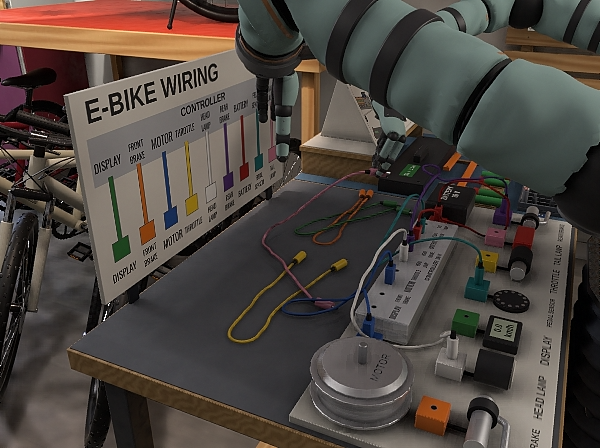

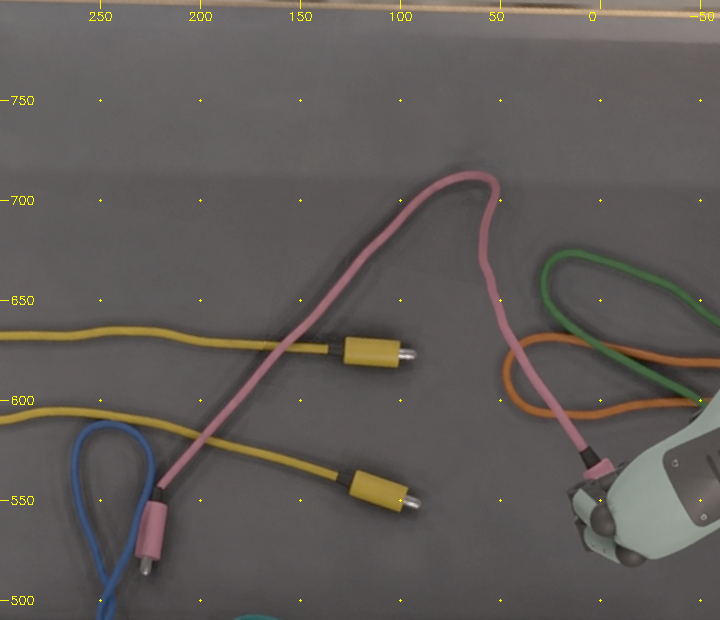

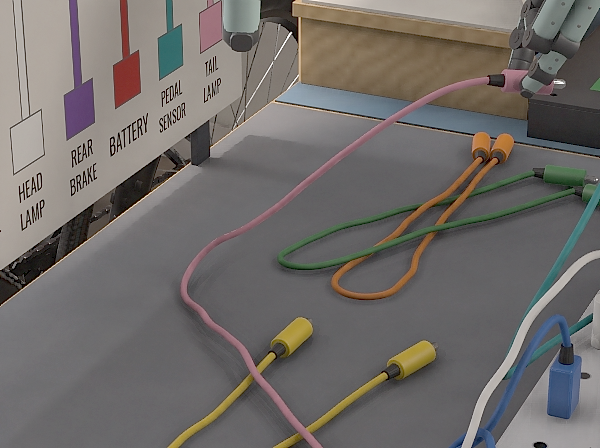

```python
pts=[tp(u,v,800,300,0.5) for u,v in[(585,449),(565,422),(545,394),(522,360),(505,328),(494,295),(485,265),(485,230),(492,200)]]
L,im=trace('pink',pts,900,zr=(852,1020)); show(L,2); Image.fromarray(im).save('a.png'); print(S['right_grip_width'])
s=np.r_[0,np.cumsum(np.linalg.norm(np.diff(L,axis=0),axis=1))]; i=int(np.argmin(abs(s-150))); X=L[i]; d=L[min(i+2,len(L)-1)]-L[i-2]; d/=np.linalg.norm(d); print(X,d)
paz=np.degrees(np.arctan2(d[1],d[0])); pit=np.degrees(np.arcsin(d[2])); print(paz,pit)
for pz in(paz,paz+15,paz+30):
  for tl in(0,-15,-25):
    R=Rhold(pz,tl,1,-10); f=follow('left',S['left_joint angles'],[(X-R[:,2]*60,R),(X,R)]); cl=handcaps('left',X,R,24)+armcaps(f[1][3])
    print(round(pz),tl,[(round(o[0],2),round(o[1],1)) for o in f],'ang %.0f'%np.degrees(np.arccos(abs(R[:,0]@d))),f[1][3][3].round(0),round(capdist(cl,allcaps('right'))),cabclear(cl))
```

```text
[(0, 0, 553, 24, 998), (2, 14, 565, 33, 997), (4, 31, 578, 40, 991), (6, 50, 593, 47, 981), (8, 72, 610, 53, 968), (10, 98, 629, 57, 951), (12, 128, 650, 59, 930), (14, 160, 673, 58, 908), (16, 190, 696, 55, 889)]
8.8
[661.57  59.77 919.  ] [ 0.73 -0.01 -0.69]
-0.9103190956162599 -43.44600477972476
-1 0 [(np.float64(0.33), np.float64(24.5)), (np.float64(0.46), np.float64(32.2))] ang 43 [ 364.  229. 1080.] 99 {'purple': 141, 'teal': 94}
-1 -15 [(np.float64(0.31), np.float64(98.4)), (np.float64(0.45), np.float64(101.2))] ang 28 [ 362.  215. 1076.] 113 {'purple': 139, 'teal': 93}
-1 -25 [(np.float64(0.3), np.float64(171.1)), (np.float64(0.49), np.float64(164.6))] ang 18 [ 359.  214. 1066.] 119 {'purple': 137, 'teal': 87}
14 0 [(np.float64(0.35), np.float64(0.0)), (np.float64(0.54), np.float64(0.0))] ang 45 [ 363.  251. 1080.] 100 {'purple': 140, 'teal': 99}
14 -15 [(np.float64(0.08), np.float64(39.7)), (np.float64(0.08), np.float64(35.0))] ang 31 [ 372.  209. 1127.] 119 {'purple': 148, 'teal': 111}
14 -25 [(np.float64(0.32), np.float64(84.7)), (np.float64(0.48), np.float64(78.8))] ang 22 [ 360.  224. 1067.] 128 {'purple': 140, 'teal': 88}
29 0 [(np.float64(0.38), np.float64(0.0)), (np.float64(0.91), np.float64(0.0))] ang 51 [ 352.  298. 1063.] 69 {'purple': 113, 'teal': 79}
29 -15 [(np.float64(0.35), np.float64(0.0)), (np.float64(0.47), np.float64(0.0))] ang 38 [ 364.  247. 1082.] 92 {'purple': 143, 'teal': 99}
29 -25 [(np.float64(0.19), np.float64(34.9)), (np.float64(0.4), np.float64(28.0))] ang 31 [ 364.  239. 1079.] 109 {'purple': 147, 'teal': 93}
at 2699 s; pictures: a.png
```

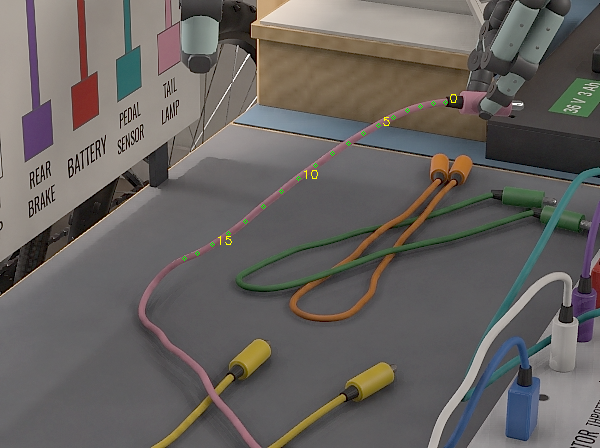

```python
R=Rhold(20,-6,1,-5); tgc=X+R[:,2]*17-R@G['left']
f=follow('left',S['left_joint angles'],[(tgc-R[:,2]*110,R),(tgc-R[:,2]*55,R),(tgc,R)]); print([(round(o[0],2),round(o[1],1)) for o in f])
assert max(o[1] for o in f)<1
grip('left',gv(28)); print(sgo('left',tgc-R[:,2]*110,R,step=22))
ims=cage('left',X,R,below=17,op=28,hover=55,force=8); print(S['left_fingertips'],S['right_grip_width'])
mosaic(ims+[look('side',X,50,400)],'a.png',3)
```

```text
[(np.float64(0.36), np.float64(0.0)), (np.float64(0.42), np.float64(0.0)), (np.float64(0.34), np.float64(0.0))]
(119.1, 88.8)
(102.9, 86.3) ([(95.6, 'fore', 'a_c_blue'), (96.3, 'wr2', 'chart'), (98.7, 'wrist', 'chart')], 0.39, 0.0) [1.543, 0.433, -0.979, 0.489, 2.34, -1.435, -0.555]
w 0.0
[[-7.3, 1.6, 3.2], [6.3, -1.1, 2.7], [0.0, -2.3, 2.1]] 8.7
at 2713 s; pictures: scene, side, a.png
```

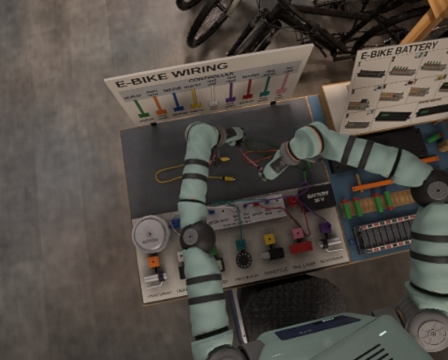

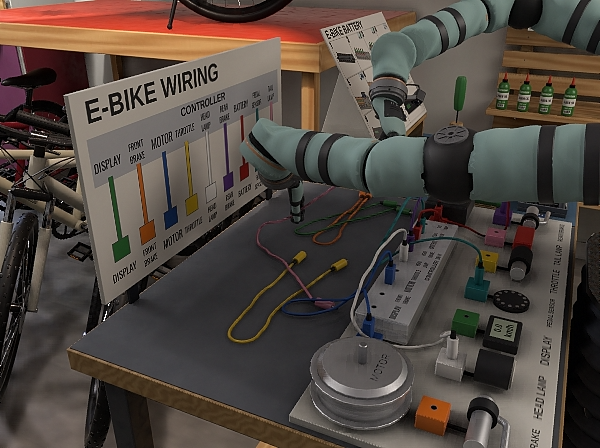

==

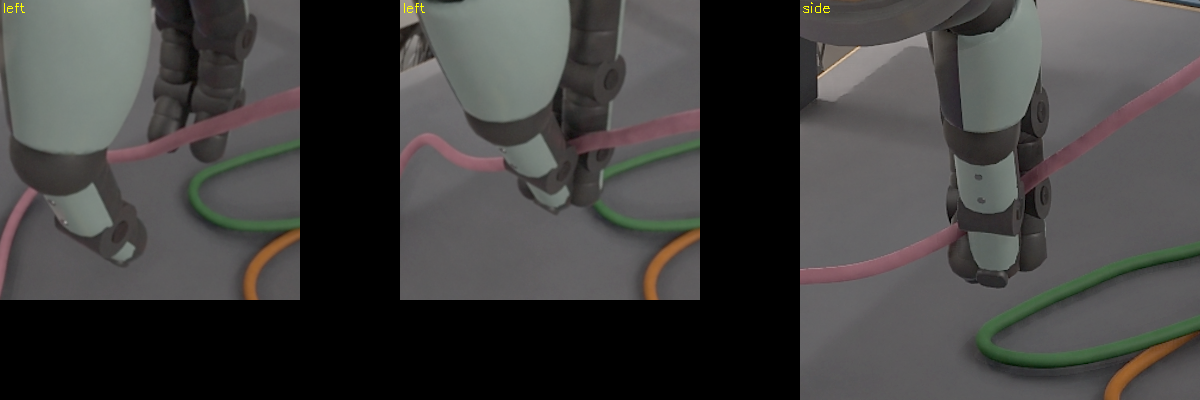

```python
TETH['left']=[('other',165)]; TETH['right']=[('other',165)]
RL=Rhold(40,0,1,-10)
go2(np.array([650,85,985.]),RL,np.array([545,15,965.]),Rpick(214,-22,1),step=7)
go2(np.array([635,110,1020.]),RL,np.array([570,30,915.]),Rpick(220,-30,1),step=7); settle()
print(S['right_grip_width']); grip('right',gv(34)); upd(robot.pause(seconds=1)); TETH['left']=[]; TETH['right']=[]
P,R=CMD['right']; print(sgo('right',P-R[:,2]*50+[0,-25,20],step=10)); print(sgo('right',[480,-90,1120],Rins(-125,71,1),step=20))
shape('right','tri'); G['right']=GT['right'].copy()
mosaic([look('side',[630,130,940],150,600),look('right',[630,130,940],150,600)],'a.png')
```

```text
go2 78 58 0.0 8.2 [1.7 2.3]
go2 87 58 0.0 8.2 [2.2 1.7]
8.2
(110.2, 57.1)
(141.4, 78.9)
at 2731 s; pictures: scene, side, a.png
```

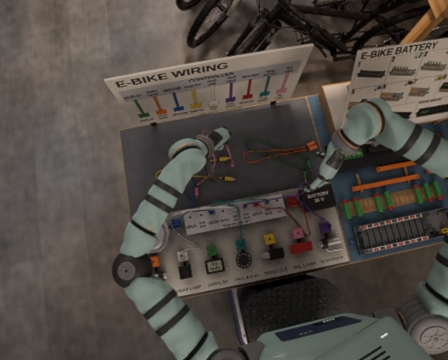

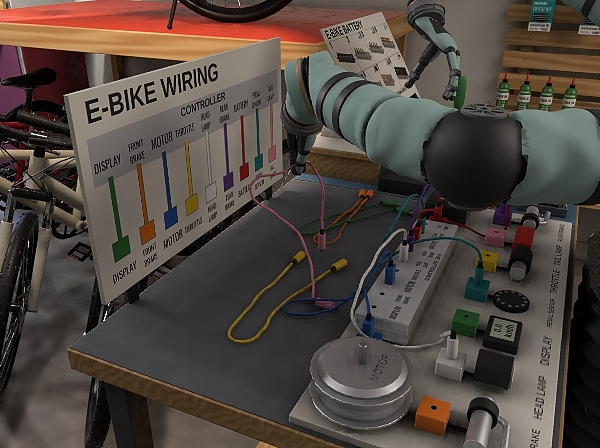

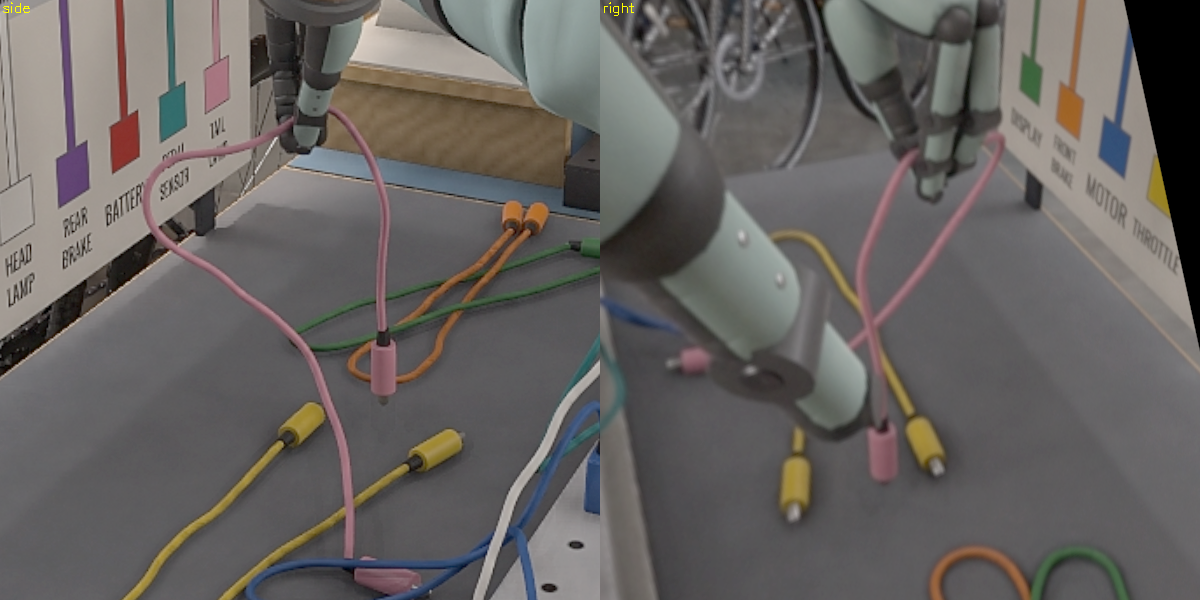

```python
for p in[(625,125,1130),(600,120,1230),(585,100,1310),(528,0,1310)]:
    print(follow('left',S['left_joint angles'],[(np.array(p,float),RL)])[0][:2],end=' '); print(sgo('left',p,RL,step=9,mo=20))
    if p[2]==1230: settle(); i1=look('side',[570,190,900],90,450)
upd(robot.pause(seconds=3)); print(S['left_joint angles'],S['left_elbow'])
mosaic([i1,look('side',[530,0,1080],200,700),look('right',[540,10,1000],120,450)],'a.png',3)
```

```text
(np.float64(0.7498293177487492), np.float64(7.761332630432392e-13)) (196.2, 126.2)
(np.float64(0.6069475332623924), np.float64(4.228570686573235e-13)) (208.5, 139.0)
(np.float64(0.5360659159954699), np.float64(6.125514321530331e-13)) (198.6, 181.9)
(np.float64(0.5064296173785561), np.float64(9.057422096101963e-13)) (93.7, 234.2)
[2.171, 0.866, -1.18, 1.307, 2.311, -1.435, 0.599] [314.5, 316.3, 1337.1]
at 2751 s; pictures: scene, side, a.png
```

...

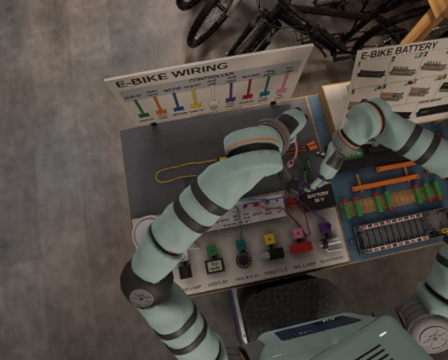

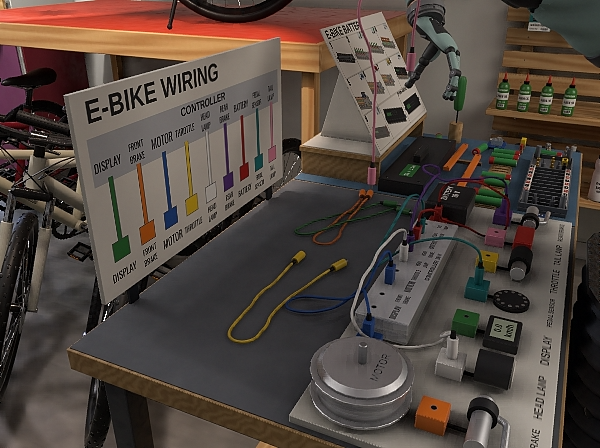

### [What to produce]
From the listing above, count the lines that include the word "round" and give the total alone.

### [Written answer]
2